Credit card rewards can be redeemed for statement credits to help pay the account balance, travel expenses, gift cards and more, depending on the specific credit card. Generally, the credit cards with the best rewards go to people with high credit scores, a lot of income, and little-to-no debt. But rewards credit card offers are available to people of all credit levels.
Learn more about how credit card rewards work.
How to Use a Credit Card Responsibly
The keys to using a credit card responsibly are paying on time and keeping your credit utilization low. But there are a few other guidelines that are important to follow as well.
Always Pay on Time
On-time payments are the biggest component of your credit score, so it’s absolutely crucial for you to pay at least the minimum by your monthly due date.
Pay in Full, if Possible
You don’t have to pay your balance in full every month, but doing so allows you to avoid interest, and it’s better for your credit score.
Keep Your Credit Utilization Low
Your credit utilization ratio, or the share of your credit limit that you actually use at one time, is a big part of your credit score. Going over 30% can cause damage to your credit score. Anything under that – even 0%, is fine. The best utilization ratio is around 1% to 10%.

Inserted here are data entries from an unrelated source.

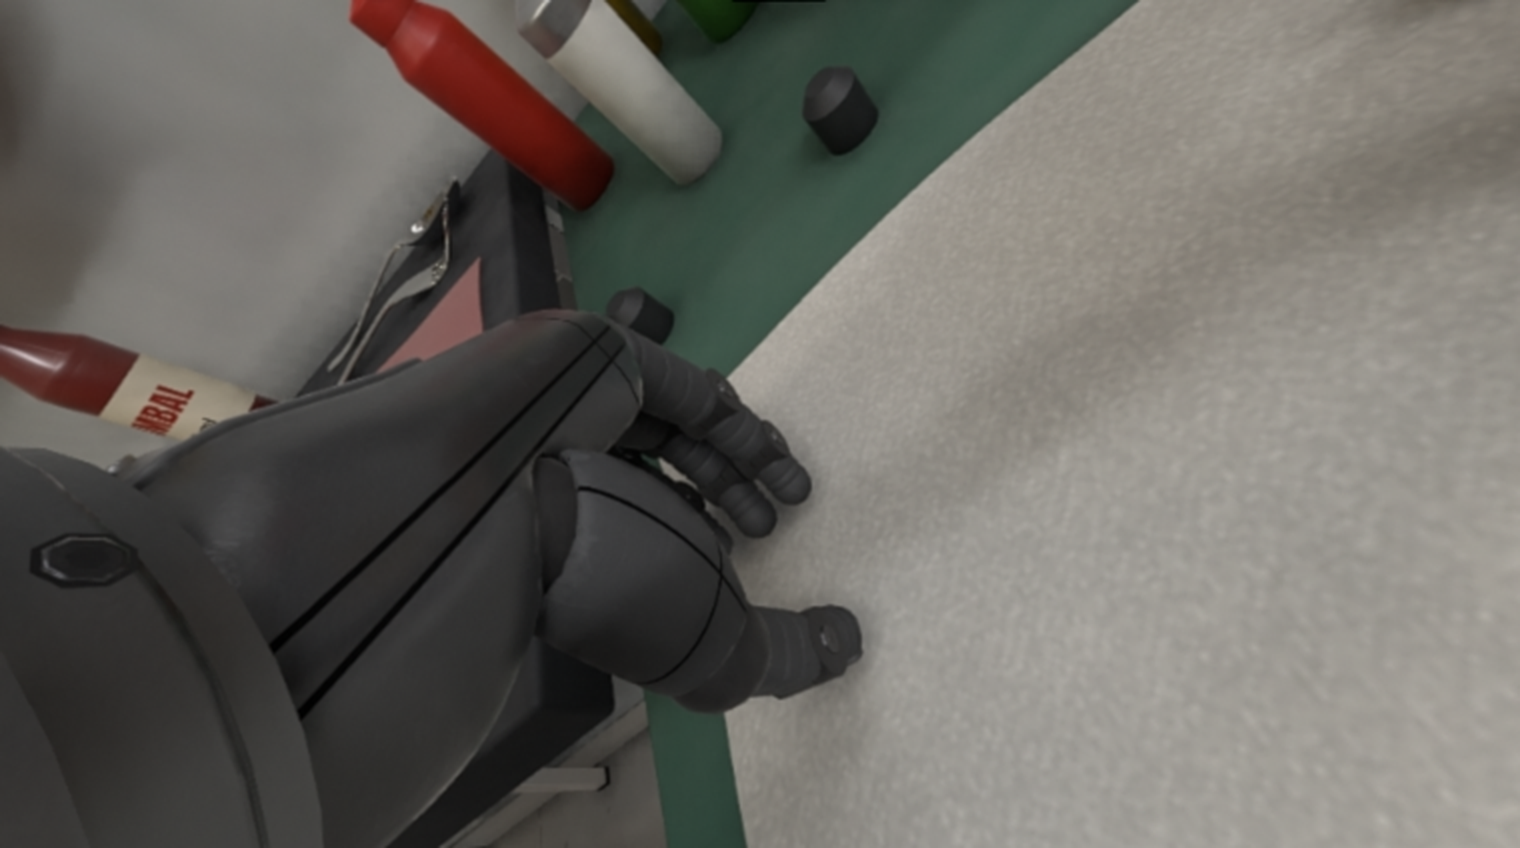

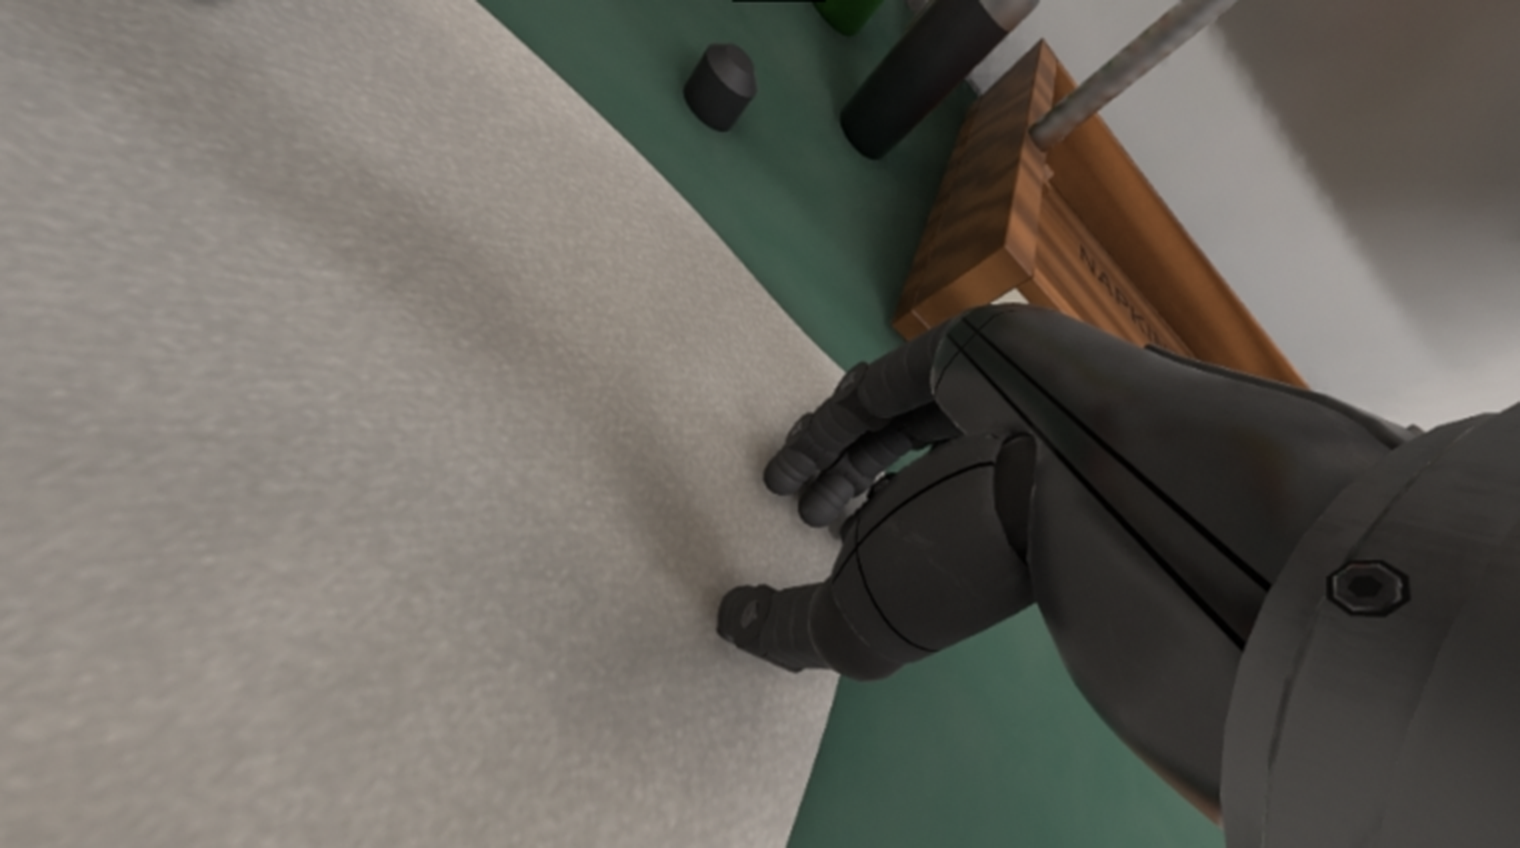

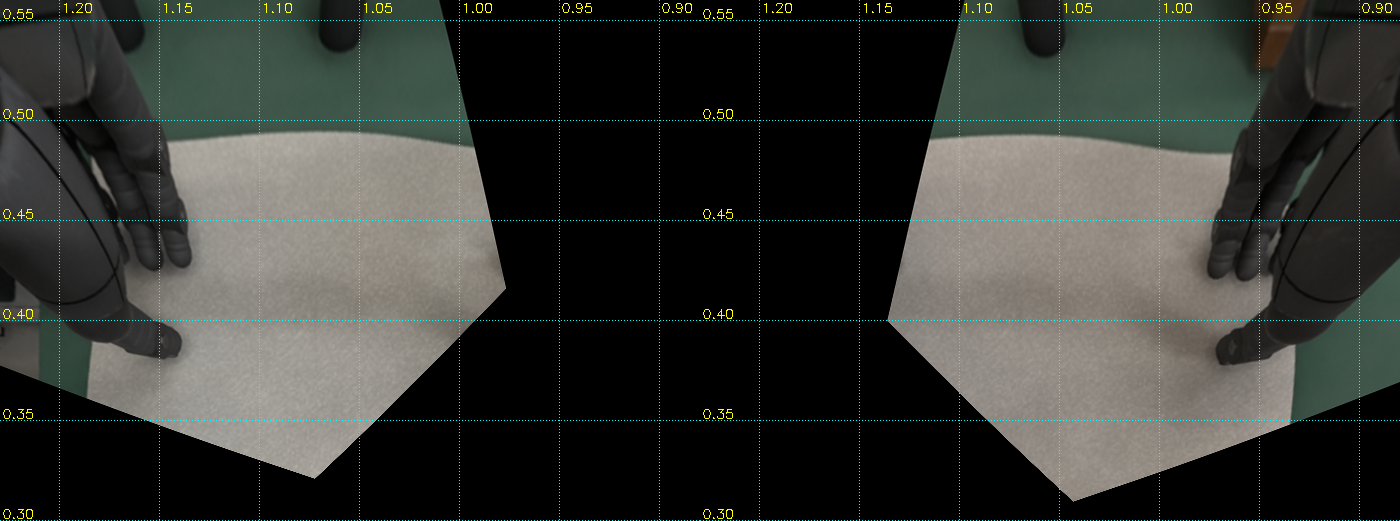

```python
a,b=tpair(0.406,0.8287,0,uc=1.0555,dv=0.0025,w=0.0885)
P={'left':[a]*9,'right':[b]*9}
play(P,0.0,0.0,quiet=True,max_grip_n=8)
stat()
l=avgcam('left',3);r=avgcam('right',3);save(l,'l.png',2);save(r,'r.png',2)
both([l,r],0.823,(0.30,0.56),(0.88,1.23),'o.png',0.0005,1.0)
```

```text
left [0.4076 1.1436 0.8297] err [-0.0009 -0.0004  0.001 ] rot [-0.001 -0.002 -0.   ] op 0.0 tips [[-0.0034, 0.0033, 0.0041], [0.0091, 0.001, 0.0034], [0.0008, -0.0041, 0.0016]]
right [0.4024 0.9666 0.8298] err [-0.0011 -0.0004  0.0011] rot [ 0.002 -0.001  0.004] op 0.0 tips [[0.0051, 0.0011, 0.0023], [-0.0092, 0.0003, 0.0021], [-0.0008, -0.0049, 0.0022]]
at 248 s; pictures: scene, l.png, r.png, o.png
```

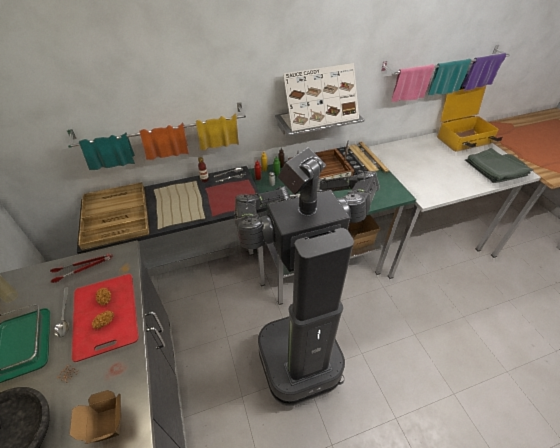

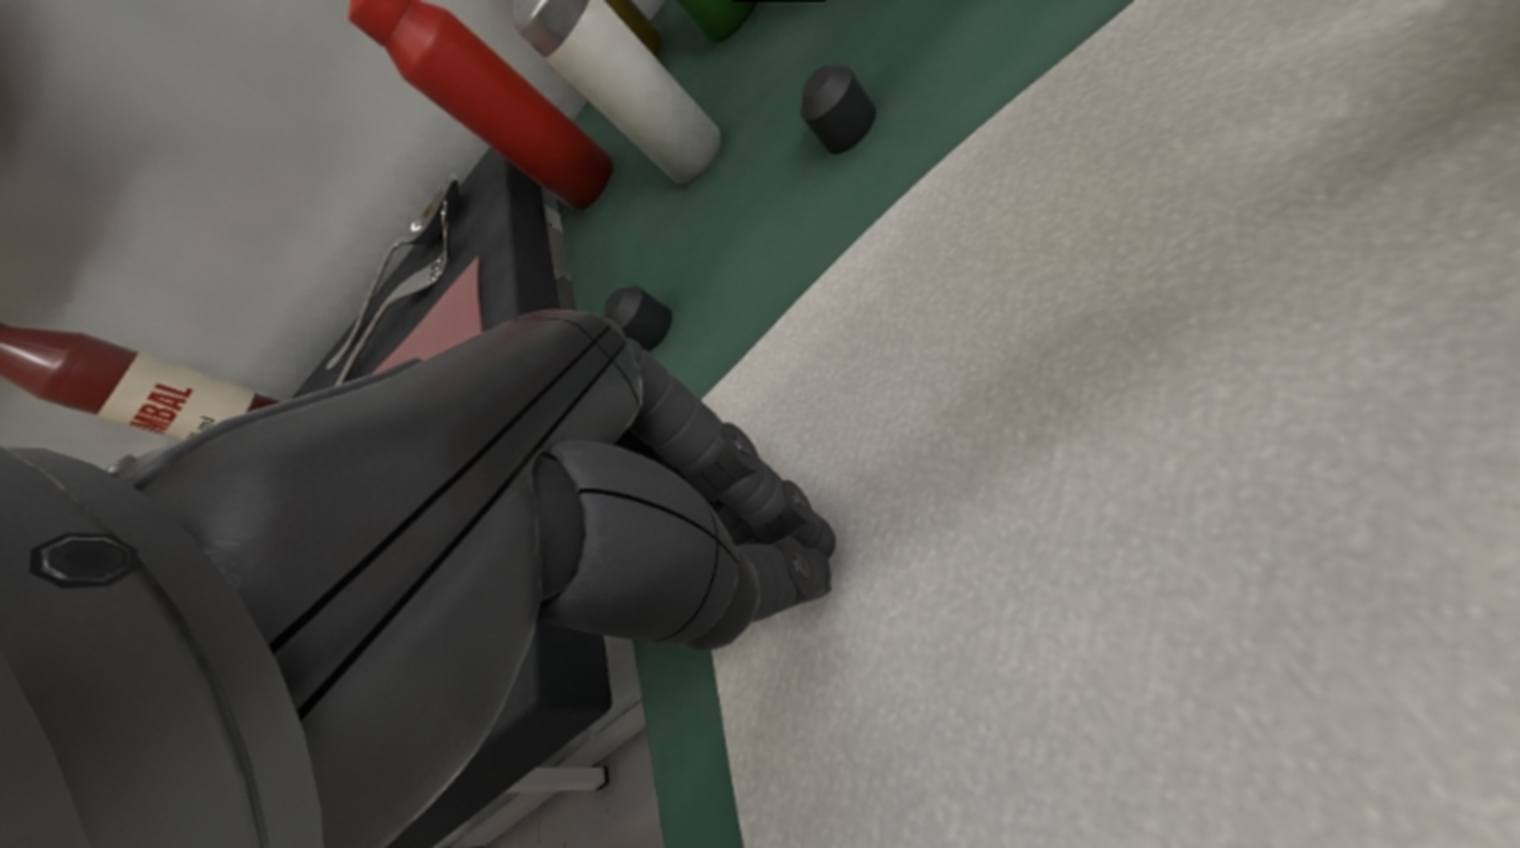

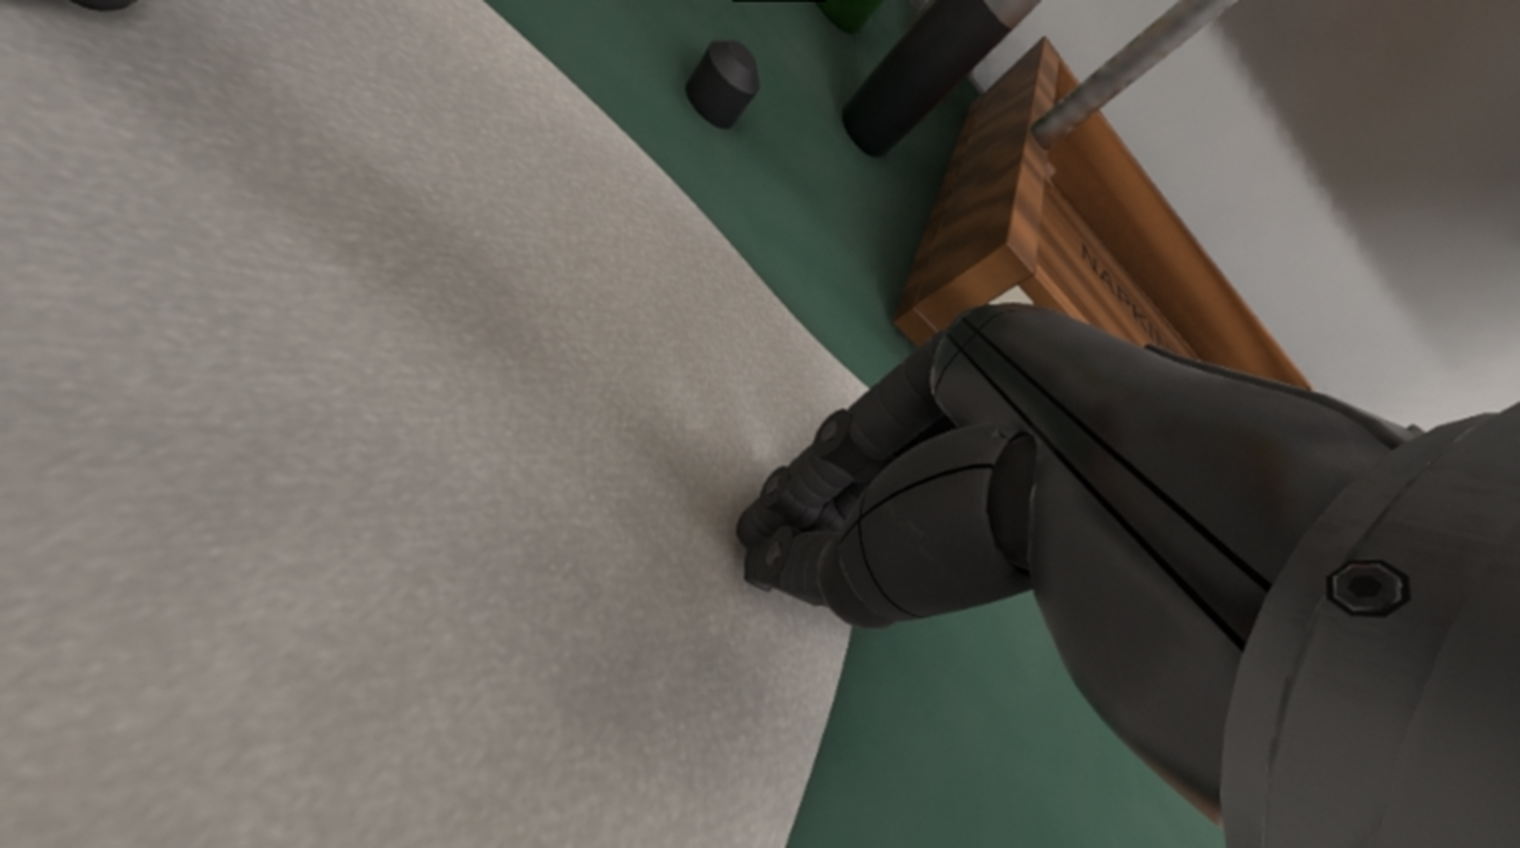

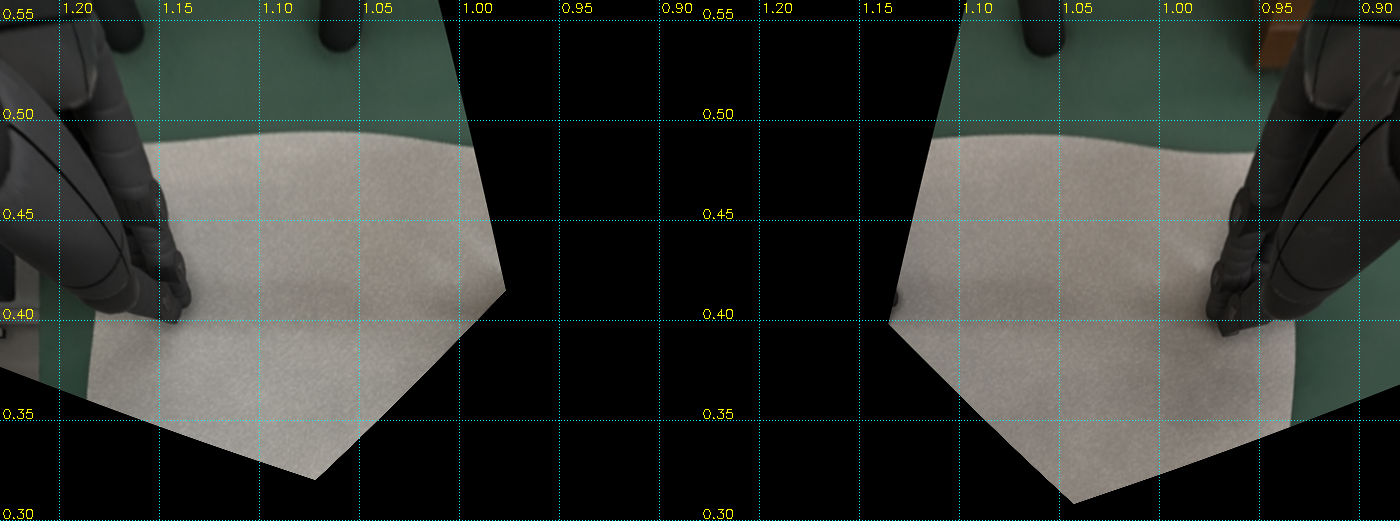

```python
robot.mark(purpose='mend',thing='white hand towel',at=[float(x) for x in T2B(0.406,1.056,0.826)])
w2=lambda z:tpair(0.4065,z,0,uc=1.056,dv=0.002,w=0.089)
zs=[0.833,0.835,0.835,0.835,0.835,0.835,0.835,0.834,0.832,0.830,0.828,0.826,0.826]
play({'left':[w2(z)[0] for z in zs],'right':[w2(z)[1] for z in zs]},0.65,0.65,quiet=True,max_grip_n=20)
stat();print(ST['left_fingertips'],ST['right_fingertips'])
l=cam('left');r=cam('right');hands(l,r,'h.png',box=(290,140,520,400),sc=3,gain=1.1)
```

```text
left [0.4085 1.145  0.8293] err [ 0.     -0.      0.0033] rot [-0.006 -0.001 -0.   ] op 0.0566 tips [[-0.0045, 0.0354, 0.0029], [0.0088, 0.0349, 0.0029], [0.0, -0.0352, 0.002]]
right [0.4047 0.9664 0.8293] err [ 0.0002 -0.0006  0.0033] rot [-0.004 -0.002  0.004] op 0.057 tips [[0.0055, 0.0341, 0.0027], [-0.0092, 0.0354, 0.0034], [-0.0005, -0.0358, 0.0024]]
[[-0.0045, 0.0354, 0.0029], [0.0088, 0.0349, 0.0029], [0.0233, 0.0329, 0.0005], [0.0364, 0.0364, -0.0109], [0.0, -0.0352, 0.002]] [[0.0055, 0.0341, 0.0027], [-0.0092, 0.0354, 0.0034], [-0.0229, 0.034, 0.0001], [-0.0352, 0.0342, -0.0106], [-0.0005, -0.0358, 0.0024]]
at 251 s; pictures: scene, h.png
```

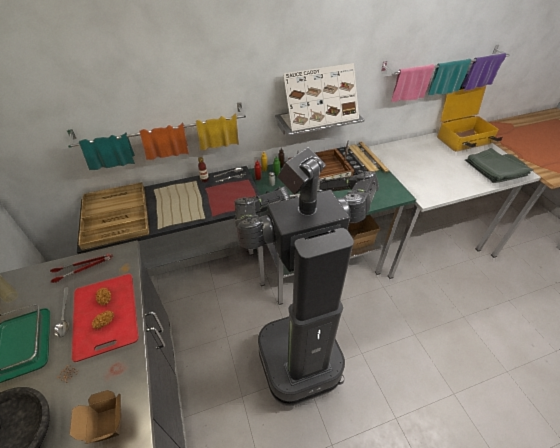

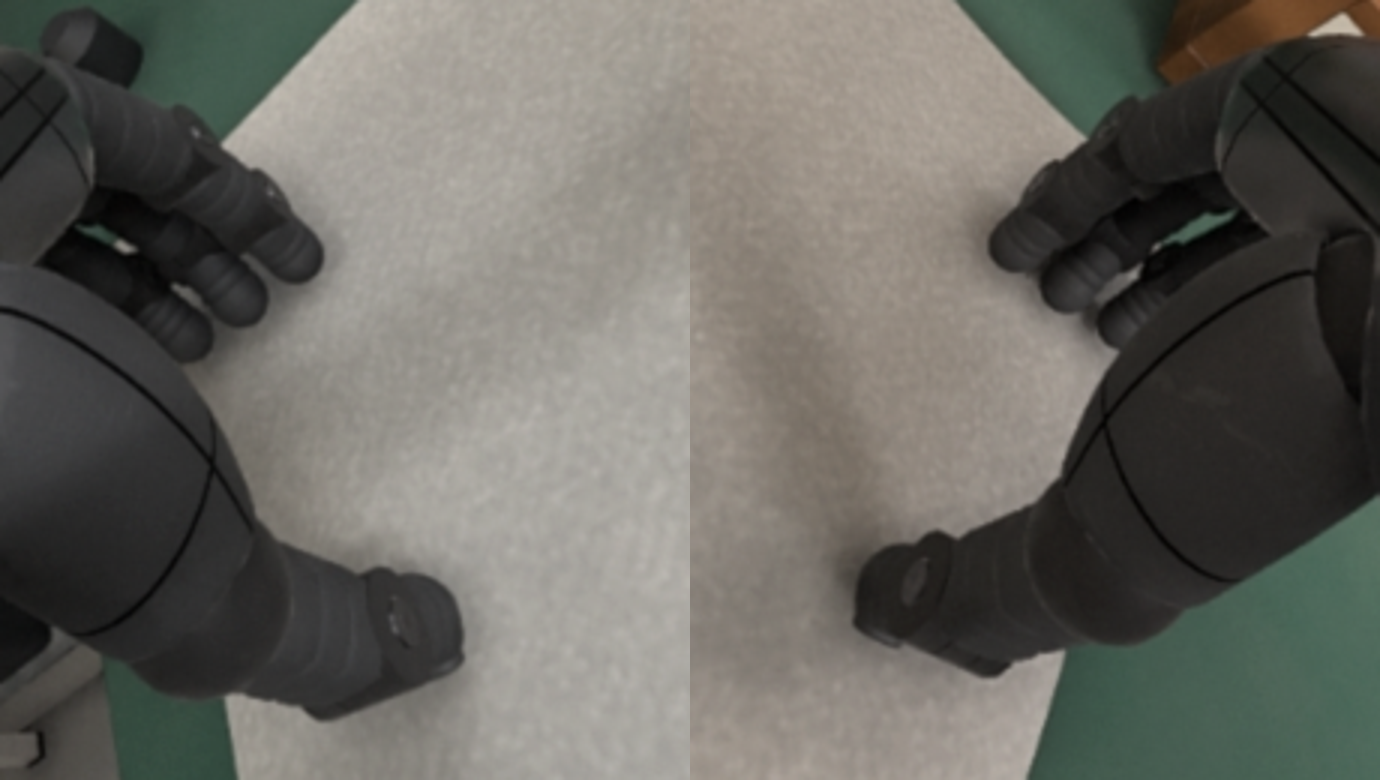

Don’t Spend More Than You Can Afford
Overspending can quickly get you into unsustainable credit card debt. Credit card interest is expensive, and the average APR on new offers is 22.76%. Learning how to budget properly can help you avoid spending beyond your means.
Ask for Credit Limit Increases
After six months of consecutive on-time payments, you may want to ask your credit card issuer for a credit limit increase. This may trigger a hard credit pull that can lead to a small, temporary decrease in your credit score. However, it can help your credit long-term because it can decrease your credit utilization ratio if you keep your spending the same, or allow you to spend more without increasing your utilization.
Monitor Your Credit Reports
Checking your credit reports allows you to catch errors and signs of potential fraud that may be bringing down your credit score. If you find anything out of place, you should immediately dispute it with the credit bureaus. You can check your credit report and credit score for free here on WalletHub and get daily updates.
Credit Cards vs. Debit Cards
The biggest differences between credit cards and debit cards are that only credit cards enable you to build credit and borrow money. Credit card rewards are also much more abundant and lucrative than debit card rewards, and credit cards have better fraud protections.
A debit card is tied to a checking account, so the money you can spend is limited to what you have in that account. Credit card spending limits are based on the issuer’s assessment of the cardholder’s overall creditworthiness, as the issuer is lending money to the cardholder.